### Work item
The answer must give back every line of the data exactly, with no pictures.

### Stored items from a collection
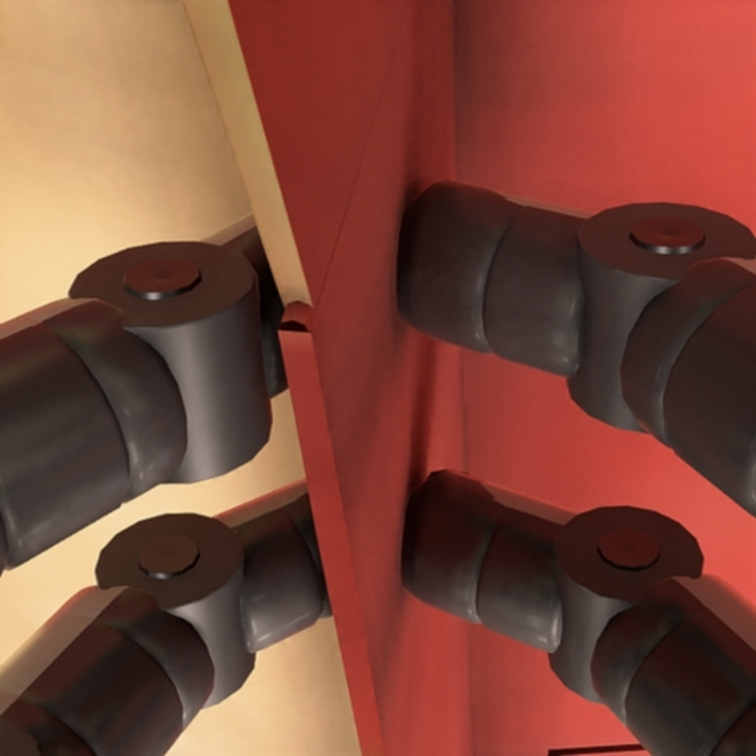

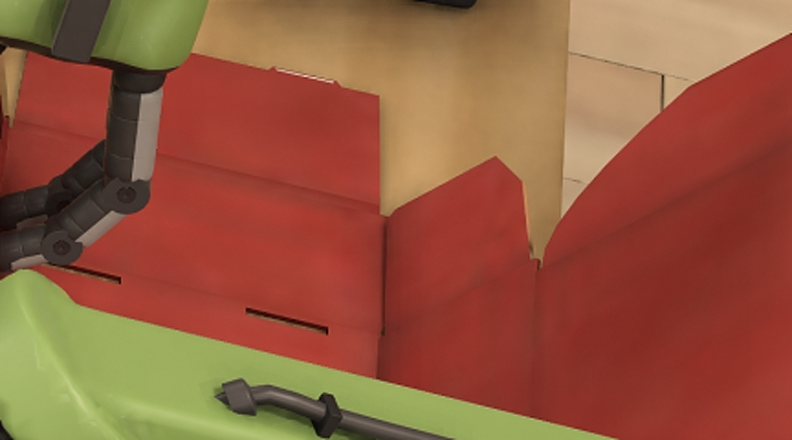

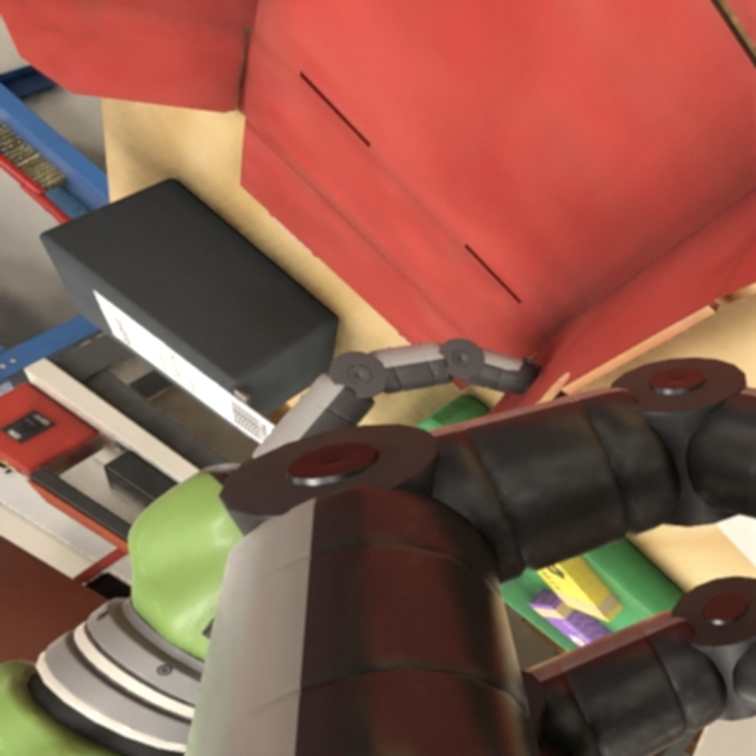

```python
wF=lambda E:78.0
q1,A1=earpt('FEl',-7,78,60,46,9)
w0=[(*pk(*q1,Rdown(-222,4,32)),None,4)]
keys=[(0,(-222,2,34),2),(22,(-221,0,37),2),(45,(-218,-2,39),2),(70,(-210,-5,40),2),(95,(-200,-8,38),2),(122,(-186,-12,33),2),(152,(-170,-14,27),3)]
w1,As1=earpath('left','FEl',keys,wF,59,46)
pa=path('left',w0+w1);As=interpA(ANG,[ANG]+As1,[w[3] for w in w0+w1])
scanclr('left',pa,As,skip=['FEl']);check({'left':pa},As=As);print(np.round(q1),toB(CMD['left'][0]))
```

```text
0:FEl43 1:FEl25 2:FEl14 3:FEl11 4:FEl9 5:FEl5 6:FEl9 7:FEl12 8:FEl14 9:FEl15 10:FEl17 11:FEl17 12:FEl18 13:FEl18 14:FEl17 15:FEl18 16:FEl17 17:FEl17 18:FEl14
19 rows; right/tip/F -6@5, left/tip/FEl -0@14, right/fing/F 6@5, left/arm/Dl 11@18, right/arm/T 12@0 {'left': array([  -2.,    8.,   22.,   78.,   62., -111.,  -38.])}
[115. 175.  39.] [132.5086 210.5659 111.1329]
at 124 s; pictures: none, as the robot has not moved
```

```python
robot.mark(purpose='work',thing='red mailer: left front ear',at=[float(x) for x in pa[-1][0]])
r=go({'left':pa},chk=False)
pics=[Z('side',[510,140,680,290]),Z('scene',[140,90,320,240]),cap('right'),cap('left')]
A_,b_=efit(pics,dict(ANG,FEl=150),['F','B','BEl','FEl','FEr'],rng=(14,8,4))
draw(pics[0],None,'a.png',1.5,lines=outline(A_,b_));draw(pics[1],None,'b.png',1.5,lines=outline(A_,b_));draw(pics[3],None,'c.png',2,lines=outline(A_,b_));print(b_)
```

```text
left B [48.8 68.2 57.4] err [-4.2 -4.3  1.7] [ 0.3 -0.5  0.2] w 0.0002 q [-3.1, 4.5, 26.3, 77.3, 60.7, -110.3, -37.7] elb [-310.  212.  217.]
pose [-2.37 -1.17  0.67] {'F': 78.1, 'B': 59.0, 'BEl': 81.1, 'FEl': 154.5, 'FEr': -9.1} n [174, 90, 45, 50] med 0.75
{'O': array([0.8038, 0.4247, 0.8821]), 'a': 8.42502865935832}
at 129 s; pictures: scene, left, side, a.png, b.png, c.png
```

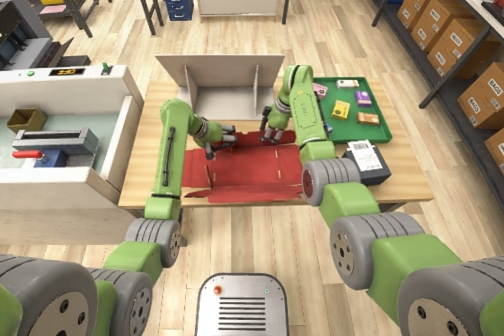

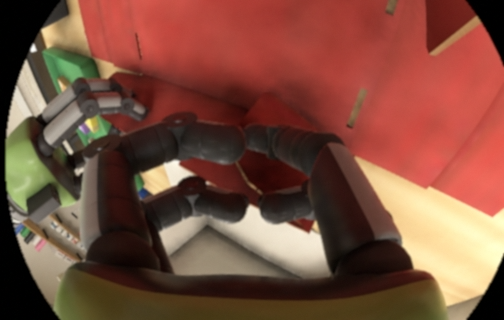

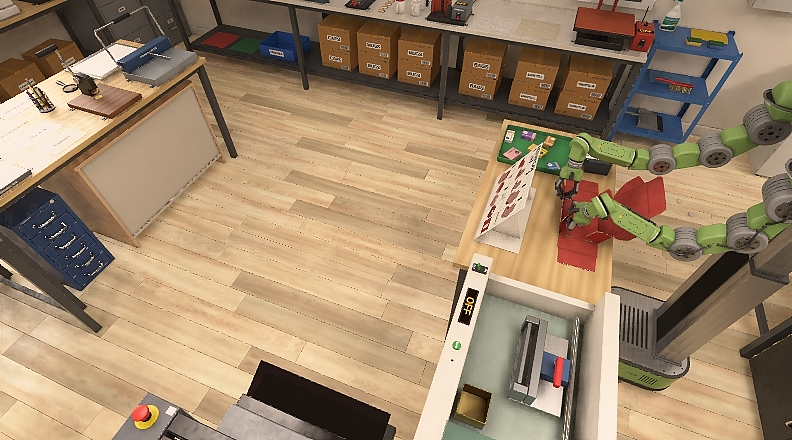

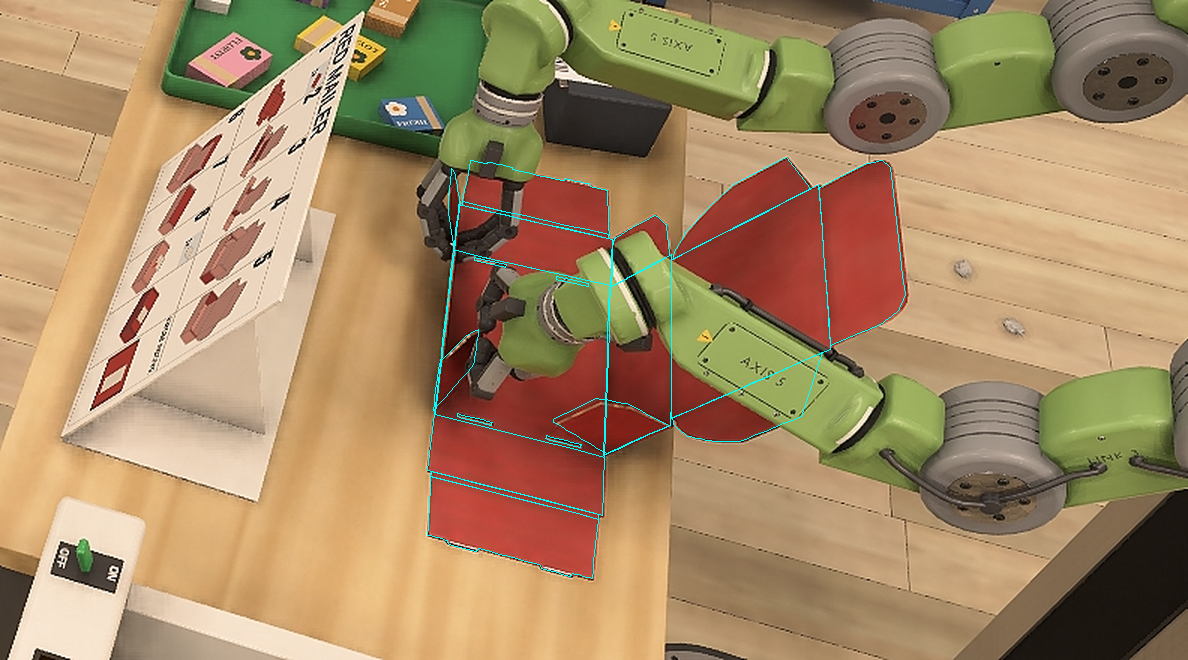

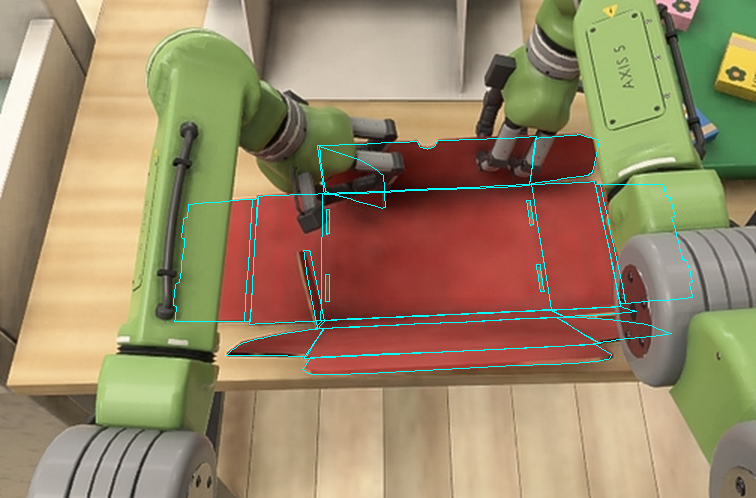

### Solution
```python
wF=lambda E:78.0
q1,A1=earpt('FEl',-7,78,60,46,9)
w0=[(*pk(*q1,Rdown(-222,4,32)),None,4)]
keys=[(0,(-222,2,34),2),(22,(-221,0,37),2),(45,(-218,-2,39),2),(70,(-210,-5,40),2),(95,(-200,-8,38),2),(122,(-186,-12,33),2),(152,(-170,-14,27),3)]
w1,As1=earpath('left','FEl',keys,wF,59,46)
pa=path('left',w0+w1);As=interpA(ANG,[ANG]+As1,[w[3] for w in w0+w1])
scanclr('left',pa,As,skip=['FEl']);check({'left':pa},As=As);print(np.round(q1),toB(CMD['left'][0]))
```

```text
0:FEl43 1:FEl25 2:FEl14 3:FEl11 4:FEl9 5:FEl5 6:FEl9 7:FEl12 8:FEl14 9:FEl15 10:FEl17 11:FEl17 12:FEl18 13:FEl18 14:FEl17 15:FEl18 16:FEl17 17:FEl17 18:FEl14
19 rows; right/tip/F -6@5, left/tip/FEl -0@14, right/fing/F 6@5, left/arm/Dl 11@18, right/arm/T 12@0 {'left': array([  -2.,    8.,   22.,   78.,   62., -111.,  -38.])}
[115. 175.  39.] [132.5086 210.5659 111.1329]
at 124 s; pictures: none, as the robot has not moved
```

```python
robot.mark(purpose='work',thing='red mailer: left front ear',at=[float(x) for x in pa[-1][0]])
r=go({'left':pa},chk=False)
pics=[Z('side',[510,140,680,290]),Z('scene',[140,90,320,240]),cap('right'),cap('left')]
A_,b_=efit(pics,dict(ANG,FEl=150),['F','B','BEl','FEl','FEr'],rng=(14,8,4))
draw(pics[0],None,'a.png',1.5,lines=outline(A_,b_));draw(pics[1],None,'b.png',1.5,lines=outline(A_,b_));draw(pics[3],None,'c.png',2,lines=outline(A_,b_));print(b_)
```

```text
left B [48.8 68.2 57.4] err [-4.2 -4.3  1.7] [ 0.3 -0.5  0.2] w 0.0002 q [-3.1, 4.5, 26.3, 77.3, 60.7, -110.3, -37.7] elb [-310.  212.  217.]
pose [-2.37 -1.17  0.67] {'F': 78.1, 'B': 59.0, 'BEl': 81.1, 'FEl': 154.5, 'FEr': -9.1} n [174, 90, 45, 50] med 0.75
{'O': array([0.8038, 0.4247, 0.8821]), 'a': 8.42502865935832}
at 129 s; pictures: scene, left, side, a.png, b.png, c.png
```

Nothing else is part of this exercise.